По косогору за хутором уже стояли посты; по улицам ночью ходили патрули. Начальником гарнизона был все тот же Арчаков. Карательный отряд уже ушел. Дом Арчаковых превратился в штаб. Семен был у хозяина в роли вестового и адъютанта одновременно.
Бегал за взводными урядниками, передавал казакам приказания, седлал лошадей. Но все это делал с ленцой, нехотя, подчиняясь привычке. Зато с какой неподдельной любовью он ухаживал за Варварой! Подавал воды, приносил ей из лавчонки пряников, поил душистой мятой, прикладывал ко лбу влажный платок…
Все эти дни Варвара не вставала с постели. После того, как украдкой сообщила Филиппу о подслушанном разговоре, она еще не выходила на улицу. За несколько дней исхудала так, будто проболела целые месяцы. Когда Арчакова в хате не бывает, Семен подсядет к ней на кровать и подробно начинает рассказывать о хуторских событиях. Варвара слушает его, уставив потухшие глаза в потолок; о чем-то строго и подолгу думает, плотно сжав губы. Семен, пугаясь ее непонятных мыслей, начинал привирать о том, что якобы он говорил с Филиппом, и тот спрашивал про нее, — обещал скоро вернуться.
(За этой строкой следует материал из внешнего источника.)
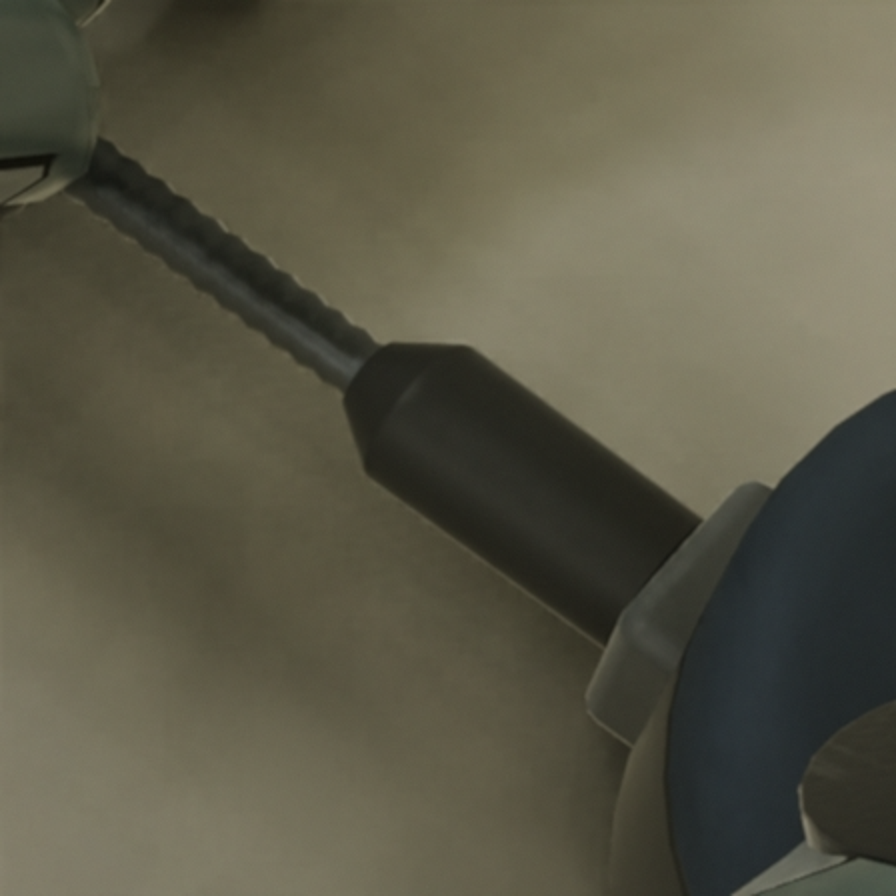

На меловых щеках Варвары вспыхивал бледный румянец, брови ее распрямлялись, И она молча благодарила Семена потеплевшими глазами.
Арчаков надевал мундир (он собирался поверить посты — втайне он не доверял «румынам», хотя обнаружить это недоверие пока не хотел), когда в чулане затопали сапоги и в дверях застрял полицейский — в темноте он зацепился за крючок портупеей.
— Василь Палыч, — завопил он, дергая за ремень, — мне жизни от бабья нет, проходу не дают! Андрюхина Матрена все глаза выцарапала. Выпусти, кричит, старика, все равно, дескать, сама открою! И откроет, Василь Палыч, ведь амбар-то не заперт. Эти супостаты безголовые сломали замок. Бегал в лавчонку, да там такие замки, что, прости господи, годятся нешто бабам подолы примыкать.
Арчаков смерил его хмурым взглядом.
— Бедный мой! Тебя жена-то не бьет?
— Да я не в том, Василь Палыч, — полицейский боязливо сгорбился и присел на скамью, — мож, кого, мол, прикажешь назначить, чтоб караулили.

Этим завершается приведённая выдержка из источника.